In conversation with CIO&Leader, Anand Deodhar, Group CIO at Force Motors shares how his team transitioned AI from experimental pilots to enterprise-grade solutions that deliver real business impact. From predictive maintenance to GenAI-powered assistants, Deodhar breaks down the strategy, architecture, and workforce transformation that helped embed AI into the core of plant operations.

CIO&Leader: How do you define success when transitioning an AI initiative from pilot to production?
Anand Deodhar: In manufacturing, success isn’t defined by shiny dashboards or isolated pilots. It’s when AI genuinely improves plant performance, be it uptime, efficiency, or bottom-line savings. I look at hard KPIs like OEE improvements, reduction in downtime, or process optimization that holds up under real-world pressure.
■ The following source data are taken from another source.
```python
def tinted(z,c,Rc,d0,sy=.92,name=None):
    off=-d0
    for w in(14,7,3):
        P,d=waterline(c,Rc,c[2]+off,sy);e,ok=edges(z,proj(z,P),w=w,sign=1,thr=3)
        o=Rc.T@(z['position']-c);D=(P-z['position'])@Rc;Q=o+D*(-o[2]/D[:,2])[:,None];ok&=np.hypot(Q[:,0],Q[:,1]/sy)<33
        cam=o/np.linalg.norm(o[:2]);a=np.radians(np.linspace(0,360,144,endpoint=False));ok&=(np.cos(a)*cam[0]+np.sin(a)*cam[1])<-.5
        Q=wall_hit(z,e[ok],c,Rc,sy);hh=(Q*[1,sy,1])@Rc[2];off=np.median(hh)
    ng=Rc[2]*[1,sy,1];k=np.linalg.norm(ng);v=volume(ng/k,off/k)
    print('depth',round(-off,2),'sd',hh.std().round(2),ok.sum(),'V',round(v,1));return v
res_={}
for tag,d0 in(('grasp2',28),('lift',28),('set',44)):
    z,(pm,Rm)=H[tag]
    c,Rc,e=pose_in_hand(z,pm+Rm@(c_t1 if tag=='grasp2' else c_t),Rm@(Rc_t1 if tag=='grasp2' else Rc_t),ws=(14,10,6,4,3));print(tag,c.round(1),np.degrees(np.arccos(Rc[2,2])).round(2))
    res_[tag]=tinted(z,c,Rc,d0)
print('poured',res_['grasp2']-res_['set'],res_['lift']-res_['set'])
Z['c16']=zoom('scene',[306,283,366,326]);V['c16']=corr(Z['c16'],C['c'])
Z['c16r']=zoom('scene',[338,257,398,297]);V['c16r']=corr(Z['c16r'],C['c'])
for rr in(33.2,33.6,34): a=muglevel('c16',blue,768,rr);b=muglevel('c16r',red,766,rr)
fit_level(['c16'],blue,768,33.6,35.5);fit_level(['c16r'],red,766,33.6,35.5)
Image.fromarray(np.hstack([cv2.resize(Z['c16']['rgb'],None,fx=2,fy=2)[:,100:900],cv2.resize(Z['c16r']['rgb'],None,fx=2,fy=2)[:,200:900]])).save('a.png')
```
One such example was predictive maintenance model. After two months of rigorous piloting—including stress testing and failure scenario analysis; it was deployed across plants and helped cut unplanned downtime by 15%. For me, success is when the shop floor, IT, and leadership teams all see value and start relying on AI as part of their daily decision-making—not as a side experiment, but as core to how we operate.
CIO&Leader: What are the core pillars of your current enterprise AI strategy?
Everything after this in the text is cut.